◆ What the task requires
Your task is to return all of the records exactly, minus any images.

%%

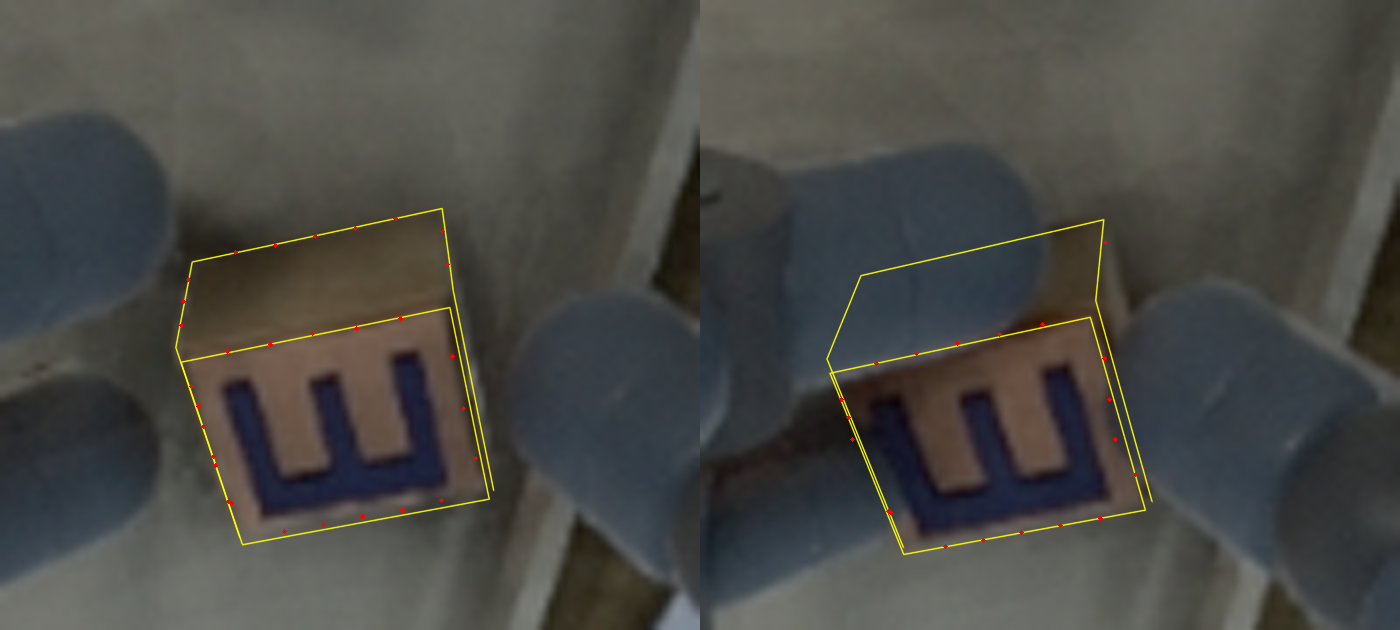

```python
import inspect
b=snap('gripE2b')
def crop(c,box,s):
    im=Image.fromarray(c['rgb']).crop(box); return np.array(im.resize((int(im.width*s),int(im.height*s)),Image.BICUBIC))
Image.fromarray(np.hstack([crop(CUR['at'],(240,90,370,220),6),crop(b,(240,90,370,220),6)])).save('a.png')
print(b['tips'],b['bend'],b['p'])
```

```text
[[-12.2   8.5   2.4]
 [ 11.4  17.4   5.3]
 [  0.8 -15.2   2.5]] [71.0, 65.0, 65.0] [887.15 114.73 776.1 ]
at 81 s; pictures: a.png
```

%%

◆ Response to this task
```python
import inspect
b=snap('gripE2b')
def crop(c,box,s):
    im=Image.fromarray(c['rgb']).crop(box); return np.array(im.resize((int(im.width*s),int(im.height*s)),Image.BICUBIC))
Image.fromarray(np.hstack([crop(CUR['at'],(240,90,370,220),6),crop(b,(240,90,370,220),6)])).save('a.png')
print(b['tips'],b['bend'],b['p'])
```

```text
[[-12.2   8.5   2.4]
 [ 11.4  17.4   5.3]
 [  0.8 -15.2   2.5]] [71.0, 65.0, 65.0] [887.15 114.73 776.1 ]
at 81 s; pictures: a.png
```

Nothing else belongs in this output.